Cover the bin. You can’t open the bin anymore till the bin has been fully colonized.
Keep the bin out of direct sunlight in a place that is a bit warm. You don’t want it somewhere that is hot. You just need a little warmth with some ambient light.
Sixth Step: Check the bin daily for signs of full colonization
Inspect the sides of the bin after a few days to check for signs of colonization. You’ll start to notice white spots that expand from every point of grain spawn. Later, the white spots will cover the entire surface of the substrate. Small droplets of moisture will start to pop out. This is a good sign of fast colonization and proper hydration.
Check for pinning mushrooms. Pinning mushrooms grow vertically from the surface of the bulk substrate after forming small knots of white mycelium.
For manure substrate, the tub will take about two or three weeks to fully colonize. For hardwood, the colonization rate varies.

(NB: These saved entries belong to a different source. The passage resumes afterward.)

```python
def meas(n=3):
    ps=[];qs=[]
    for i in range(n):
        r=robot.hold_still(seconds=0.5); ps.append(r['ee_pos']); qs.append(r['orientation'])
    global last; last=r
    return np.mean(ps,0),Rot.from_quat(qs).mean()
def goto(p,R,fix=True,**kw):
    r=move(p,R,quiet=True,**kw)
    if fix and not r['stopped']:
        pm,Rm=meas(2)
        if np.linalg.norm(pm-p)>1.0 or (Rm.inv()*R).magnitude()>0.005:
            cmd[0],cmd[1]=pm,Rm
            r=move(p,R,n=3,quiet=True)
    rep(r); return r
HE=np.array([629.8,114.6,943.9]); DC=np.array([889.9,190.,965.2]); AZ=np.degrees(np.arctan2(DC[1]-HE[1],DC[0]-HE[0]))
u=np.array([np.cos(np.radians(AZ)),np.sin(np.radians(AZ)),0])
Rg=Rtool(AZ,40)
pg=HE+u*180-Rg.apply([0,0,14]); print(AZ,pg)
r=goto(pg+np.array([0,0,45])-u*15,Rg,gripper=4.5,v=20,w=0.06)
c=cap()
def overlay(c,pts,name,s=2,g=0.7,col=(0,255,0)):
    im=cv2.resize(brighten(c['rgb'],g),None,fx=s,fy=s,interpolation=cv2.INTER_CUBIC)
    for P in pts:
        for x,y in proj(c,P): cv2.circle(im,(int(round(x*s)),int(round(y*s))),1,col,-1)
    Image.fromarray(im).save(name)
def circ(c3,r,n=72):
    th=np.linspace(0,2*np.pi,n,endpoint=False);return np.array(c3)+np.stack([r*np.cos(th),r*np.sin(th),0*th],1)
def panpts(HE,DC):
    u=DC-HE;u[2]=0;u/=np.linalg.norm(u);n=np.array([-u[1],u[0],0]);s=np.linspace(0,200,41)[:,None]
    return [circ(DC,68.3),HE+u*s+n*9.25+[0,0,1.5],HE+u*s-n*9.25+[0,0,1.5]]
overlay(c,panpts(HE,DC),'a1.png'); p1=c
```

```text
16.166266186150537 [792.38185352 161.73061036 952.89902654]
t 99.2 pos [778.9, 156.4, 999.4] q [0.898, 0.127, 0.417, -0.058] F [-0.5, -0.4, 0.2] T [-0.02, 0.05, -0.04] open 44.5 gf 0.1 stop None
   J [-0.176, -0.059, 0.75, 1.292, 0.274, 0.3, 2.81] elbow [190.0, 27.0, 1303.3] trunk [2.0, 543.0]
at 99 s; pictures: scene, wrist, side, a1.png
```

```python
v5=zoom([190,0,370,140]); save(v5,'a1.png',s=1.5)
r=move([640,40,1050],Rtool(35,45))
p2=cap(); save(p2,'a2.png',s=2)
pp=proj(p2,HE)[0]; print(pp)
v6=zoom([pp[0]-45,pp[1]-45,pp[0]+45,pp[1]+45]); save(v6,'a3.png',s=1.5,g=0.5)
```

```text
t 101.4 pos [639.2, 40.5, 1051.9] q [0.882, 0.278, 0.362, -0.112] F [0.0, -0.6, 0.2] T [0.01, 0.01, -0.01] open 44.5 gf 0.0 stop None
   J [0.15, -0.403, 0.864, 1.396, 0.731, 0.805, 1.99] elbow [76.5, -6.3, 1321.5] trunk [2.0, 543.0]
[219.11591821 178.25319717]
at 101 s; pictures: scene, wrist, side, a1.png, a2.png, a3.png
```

Seventh Step: Case the tub and wait for the mushroom to fruit
Once you begin to notice hyphae pins or knots, you can add a layer of casing the tub. Remove the lid from the bin and add about half-inch to one inch of coco coir to the surface and spray the bin with a little water until the casing starts to indicate signs of full hydration. You can also use vermiculite to case the monotubs, but some experts feel that this could cause some contamination.
Mist the tub with water every day and open the lid of the bin so that some oxygen can get into the tub. A small ultra-sonic humidifier switched on for a few minutes 3 times per day will exchange the air and add moisture to the substrate. Ensure that the bin gets enough fresh air to form dense pins. Fresh air will help pin formation in colonized substrates. As said earlier, light helps mushrooms to grow in the right direction.
Once the mushrooms get to a stage that you want them, you can harvest them. Most mushroom species are ready to harvest just before the caps flatten out.
Gently twist and pull the mushroom by the lower portion of the stem to remove from the substrate surface. Once harvested your mushrooms can be dried, frozen or consumed fresh, depending on the variety and preferences.